New measures aim to combat challenge of assessing performance; investible products may not be far behind.
In the ultimate seal of approval in the asset management world, liquid alternative investments are getting their own benchmarks, which means some kind of investible product can't be far behind.
Wilshire Associates Inc. rolled out two liquid alt indexes last week, and company representatives confirmed that considerations are already under way for an investible version of at least one of the new benchmarks.
Also on board the fast-moving liquid alts bandwagon is the nine-month-old Liquid Alternative Investments Co., which also has indexes for the registered alternative products and visions of licensing agreements.
“Licensing may very well come at some point down the road,” said company founder Ezra Zask. “Clearly, we now have enough liquid alts out there that indexes are critical.”
For investors and financial advisers, benchmarking registered investment products that focus on alternative strategies helps keep things in perspective, according to Jason Schwartz, president of Wilshire Funds Management.
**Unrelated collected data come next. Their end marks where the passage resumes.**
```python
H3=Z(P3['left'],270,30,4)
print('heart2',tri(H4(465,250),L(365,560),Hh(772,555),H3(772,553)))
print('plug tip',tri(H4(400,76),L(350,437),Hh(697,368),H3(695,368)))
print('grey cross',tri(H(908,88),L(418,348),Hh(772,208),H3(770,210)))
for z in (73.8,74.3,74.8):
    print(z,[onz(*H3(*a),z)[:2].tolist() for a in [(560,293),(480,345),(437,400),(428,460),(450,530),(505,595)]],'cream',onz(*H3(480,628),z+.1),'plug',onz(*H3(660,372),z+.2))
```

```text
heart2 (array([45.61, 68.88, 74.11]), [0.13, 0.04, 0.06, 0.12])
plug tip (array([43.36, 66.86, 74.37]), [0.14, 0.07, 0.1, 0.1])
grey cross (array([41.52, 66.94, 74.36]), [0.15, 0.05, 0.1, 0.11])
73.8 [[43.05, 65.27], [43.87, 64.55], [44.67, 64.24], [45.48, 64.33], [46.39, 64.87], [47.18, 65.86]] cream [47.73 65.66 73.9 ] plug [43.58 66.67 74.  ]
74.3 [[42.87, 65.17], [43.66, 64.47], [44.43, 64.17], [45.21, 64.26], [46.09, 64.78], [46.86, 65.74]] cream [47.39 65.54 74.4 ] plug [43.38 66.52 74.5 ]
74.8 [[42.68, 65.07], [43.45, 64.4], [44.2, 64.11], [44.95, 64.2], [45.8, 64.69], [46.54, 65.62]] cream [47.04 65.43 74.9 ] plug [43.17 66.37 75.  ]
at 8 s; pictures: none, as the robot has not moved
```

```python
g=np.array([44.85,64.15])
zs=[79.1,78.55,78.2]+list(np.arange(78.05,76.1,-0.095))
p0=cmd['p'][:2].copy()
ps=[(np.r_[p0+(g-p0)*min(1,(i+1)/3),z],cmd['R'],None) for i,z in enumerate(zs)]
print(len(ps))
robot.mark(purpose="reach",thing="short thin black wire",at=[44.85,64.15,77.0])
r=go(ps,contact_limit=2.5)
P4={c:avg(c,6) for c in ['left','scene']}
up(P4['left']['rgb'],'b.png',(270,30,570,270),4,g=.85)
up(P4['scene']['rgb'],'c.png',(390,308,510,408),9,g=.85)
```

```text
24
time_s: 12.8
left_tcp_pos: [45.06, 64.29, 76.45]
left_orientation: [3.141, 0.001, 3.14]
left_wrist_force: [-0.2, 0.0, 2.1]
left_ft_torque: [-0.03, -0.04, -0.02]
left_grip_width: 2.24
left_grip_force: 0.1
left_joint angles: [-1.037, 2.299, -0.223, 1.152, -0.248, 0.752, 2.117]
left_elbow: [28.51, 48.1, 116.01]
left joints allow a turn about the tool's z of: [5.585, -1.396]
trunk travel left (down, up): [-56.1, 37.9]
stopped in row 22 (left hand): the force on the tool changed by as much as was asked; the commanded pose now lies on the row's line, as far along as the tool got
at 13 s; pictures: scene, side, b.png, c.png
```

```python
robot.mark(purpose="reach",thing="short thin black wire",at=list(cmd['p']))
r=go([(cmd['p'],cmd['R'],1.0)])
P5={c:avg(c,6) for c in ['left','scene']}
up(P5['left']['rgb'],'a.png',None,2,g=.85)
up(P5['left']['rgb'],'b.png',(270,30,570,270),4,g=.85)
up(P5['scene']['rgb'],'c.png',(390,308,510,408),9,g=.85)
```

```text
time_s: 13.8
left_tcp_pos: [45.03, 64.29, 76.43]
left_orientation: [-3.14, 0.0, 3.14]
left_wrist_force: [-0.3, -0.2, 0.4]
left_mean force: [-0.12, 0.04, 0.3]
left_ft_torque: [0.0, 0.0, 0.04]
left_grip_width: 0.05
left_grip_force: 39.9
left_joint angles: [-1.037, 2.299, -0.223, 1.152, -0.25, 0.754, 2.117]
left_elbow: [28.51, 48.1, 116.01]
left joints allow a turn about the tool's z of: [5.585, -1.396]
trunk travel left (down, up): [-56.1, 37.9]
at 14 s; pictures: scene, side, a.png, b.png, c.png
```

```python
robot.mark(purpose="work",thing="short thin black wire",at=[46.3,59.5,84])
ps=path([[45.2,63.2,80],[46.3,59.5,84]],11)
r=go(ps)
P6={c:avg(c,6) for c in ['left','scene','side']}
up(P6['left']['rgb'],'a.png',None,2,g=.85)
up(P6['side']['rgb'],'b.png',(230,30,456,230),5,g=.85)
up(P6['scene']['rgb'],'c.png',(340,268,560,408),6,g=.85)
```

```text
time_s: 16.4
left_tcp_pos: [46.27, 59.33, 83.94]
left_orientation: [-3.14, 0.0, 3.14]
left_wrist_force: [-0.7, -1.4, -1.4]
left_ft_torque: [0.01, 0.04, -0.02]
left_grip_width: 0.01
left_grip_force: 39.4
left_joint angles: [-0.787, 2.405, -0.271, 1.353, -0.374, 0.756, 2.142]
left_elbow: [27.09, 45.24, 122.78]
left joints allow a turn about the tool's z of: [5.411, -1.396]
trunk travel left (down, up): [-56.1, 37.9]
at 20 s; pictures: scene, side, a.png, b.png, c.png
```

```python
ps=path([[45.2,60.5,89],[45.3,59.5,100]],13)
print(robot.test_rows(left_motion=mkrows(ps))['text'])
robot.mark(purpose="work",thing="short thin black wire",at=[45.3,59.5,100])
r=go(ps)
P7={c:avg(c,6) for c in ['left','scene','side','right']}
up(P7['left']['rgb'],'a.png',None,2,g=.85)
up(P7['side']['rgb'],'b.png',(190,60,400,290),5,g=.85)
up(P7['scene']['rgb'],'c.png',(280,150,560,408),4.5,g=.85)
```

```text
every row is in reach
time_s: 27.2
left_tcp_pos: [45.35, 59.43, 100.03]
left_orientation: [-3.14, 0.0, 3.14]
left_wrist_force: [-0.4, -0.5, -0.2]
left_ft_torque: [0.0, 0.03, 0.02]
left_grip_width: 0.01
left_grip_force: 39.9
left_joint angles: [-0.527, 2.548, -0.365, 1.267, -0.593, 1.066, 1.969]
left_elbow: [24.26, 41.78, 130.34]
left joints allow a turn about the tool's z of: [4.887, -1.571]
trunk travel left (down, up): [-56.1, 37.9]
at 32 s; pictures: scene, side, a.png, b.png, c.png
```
“Certainly there is demand and a growing supply of liquid alternatives, but one of the challenges is what is the appropriate way to assess performance,” he said. “When we looked at the types of benchmarks being used, we found them to be all over the map, and that tells us there's a challenge here in terms of assessing performance.”
According to Wilshire's research, 20% of multialternative-strategy mutual funds are using cash as a performance benchmark, while some funds in the category are using long-only benchmarks like the S&P 500 Index. And still other funds are pegging their performance to popular hedge fund indexes, such as the Hedge Fund Research Inc.
“I think it's going to be fantastic, because I'm tired of being compared to the S&P or the HFRI,” said Bradley Alford, chief investment officer of Alpha Capital Management, which manages two multialternative funds of mutual funds, Alpha Defensive Alternatives (ACDEX) and Alpha Opportunistic Alternatives (ACOPX).
“I don't think there's anything negative about the liquid alternative indexes,” he added. “It continues to show that liquid alts are here to stay, and not just a flash in the pan.”
Through July, the liquid alternative mutual fund category, including nontraditional bond funds, has grown to 547 distinct funds with more than $310 billion under management, according to Morningstar Inc.
There have been 54 funds launched in the category this year, compared with 91 for all of last year, and 75 for all of 2012.
Category assets are up from $268 billion at the end of last year and have more than doubled since the end of 2011, when there were 287 liquid alt funds.
While it still remains to be seen, one potential negative of the liquid alt indexes could be bad performance in aggregate, fully illustrated for the whole world to see.
“The idea of an index does give these liquid alternatives more credibility, but I'm concerned that once people can see the performance of these funds they won't be that interested anymore,” said Jeason Dubrovay, managing partner at Blackcomb Global Advisors LLC.
“It will take some time, but I think you're going to see exactly what liquid alts are, which is high beta,” he said. “I think it's like mutual fund market timing; it will happen over a period of three or five years and people will realize they're not getting what they think they're getting.”
Mr. Dubrovay's main issue with liquid alternative strategies is that they are often marketed as pure alternatives without the caveat that they are saddled with regulations and limitations that position them well short of pure alternatives.
For example, a private or limited partnership like a hedge fund has the ability to invest in exotic and illiquid strategies that are not allowed inside registered mutual funds, “and that's where a lot of the performance comes from,” he explained.
“Also, mutual fund managers are dealing with less patient investors who may flee on a daily basis, and they can because of the liquidity of a mutual fund,” Mr. Dubrovay added.
For now, index proponents are less concerned about how liquid alts stack up against hedge funds or long-only strategies than they are concerned about giving liquid alts an index to call their own.
“Alternative investments are inherently designed to behave differently than traditional asset classes, so comparing them to well-established, long-only indices is counterintuitive,” said Mr. Schwartz. “We wanted to create a more meaningful, relevant comparison.”
In terms of capturing any of the liquid alt indexes inside something investible like an exchange-traded fund, that could be tricky, according to Todd Rosenbluth, senior fund analyst at S&P Capital IQ.
“That would involve taking something that is typically an active strategy and adding a passive override,” he said. “And these kinds of mutual funds tend to be expensive, which might not appeal to a lot of ETF investors.”
He cited one example of an alternative-strategy ETF already on the market but not pegged to a liquid alt index, the PowerShares Multi-Strategy Alt ETF (LALT), which has a 1% expense ratio and has attracted $22 million since its May 29 launch.
“It may be cheaper than a mutual fund that is a fund of these alternative strategies, but it's still expensive for an ETF,” Mr. Rosenbluth added.